Together with the Postbank, Star Financial and GAD, Fiducia is the founder of Fiducia Giropay GmbH, suppliers of the online payment process of the same name. Fiducia is also, together with GAD, responsible for the technical and operational implementation of the payment procedure in the cooperative banks.

=== Printing and mailing ===

The Printing and Mailing services include custom printing and enveloping services, mail, electronic signature, archiving and invoice receipt processing.

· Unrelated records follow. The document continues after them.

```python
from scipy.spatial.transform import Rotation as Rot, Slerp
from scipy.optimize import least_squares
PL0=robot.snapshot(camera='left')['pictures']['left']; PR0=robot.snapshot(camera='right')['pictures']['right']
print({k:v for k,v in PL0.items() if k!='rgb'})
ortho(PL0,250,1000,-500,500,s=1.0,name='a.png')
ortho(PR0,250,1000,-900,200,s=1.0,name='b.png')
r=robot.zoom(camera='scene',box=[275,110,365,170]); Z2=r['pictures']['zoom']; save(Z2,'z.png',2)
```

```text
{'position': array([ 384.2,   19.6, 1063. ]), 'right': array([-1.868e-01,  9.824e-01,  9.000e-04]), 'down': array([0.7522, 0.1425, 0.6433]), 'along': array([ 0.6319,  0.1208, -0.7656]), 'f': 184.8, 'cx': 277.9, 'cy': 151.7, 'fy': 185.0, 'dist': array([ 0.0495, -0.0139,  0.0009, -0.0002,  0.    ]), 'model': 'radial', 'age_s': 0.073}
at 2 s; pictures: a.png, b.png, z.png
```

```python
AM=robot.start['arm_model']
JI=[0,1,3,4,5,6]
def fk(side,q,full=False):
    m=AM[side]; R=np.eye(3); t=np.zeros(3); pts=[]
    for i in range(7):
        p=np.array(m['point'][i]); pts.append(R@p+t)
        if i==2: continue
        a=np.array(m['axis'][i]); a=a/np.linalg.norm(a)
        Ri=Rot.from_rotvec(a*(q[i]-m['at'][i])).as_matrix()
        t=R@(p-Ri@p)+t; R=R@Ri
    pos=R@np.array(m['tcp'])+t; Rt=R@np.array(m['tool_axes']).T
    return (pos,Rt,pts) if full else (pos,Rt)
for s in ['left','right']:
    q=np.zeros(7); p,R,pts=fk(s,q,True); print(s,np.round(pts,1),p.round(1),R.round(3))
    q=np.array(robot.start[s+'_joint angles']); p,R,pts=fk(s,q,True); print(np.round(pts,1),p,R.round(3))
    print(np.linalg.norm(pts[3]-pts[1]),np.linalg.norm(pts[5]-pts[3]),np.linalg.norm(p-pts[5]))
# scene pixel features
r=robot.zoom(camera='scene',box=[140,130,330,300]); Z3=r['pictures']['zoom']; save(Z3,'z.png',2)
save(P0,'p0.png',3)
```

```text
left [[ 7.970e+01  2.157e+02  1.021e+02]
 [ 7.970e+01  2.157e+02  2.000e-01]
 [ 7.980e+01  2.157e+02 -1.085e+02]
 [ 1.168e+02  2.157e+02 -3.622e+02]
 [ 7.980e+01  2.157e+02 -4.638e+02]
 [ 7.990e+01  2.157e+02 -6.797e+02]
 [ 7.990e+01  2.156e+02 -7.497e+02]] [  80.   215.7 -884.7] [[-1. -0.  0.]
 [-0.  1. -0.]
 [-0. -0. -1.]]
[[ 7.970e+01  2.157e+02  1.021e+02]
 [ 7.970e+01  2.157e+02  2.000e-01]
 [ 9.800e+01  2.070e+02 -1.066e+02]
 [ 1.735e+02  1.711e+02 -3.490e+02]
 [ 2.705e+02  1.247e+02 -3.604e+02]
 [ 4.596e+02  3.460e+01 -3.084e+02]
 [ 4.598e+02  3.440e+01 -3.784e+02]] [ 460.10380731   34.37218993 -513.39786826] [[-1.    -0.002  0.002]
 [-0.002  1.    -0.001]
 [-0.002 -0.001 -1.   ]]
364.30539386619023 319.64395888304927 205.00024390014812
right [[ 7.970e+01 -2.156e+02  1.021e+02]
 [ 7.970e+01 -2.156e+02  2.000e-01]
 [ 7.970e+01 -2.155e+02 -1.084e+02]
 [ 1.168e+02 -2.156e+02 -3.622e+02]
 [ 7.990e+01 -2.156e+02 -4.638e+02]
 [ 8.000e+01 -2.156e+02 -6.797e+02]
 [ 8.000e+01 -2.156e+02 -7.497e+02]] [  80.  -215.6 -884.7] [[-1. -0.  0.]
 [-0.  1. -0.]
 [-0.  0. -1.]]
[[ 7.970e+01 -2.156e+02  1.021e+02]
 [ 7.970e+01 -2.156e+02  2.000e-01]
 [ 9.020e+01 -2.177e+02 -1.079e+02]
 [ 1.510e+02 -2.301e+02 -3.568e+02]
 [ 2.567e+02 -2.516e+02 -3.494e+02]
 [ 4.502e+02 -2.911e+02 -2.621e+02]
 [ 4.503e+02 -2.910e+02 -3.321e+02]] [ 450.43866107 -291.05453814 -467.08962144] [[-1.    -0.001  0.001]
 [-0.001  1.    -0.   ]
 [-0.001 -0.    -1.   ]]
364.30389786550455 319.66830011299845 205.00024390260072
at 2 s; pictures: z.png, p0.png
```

- Data transfer via the Internet, ISDN, disk or leased line
- Data under strict privacy activities (banking secrecy)
- Print, cut, folding, insertion of invoice documents, formal notices, wage and salary slips, mailings
- Postage Optimization
- Sold by Postal Service/Courier Service
- Internal Tracking
- Optional: legal electronic invoices with electronic signature and archiving

As of 2012 Fiducia operates for 1,500 customers:

- 22 printing systems with a capacity of 14,200 pages per minute
- 13 envelope routes with a capacity of up to 52,000 envelopes per hour

In 2012, approximately 523 million DIN-A4 pages were printed and 177 million printed letters were enveloped and sent.

== Discontinued Activities ==

=== Internet & Telephone Services VR-Web ===

Fiducia was the operator of the Internet service provider VR-Web, which completed its business operations in 2012. The main target group of VR-Web were customers and employees of the local cooperative banks and other cooperative institutions. VR-Web and VR-Web Phone offered Internet access and landline telephones. From 1 December 2010, however, the service was available only for existing customers and on 30 November 2012, the business was finally stopped.

== Sponsorship ==

Fiducia IT AG is the main and title sponsor of the Baden marathon. In addition, the company has sponsored the Karlsruher SC since the 2005/2006 season (since 2010/2011 as the exclusive sponsor), and the open-air event "Classic at the tower."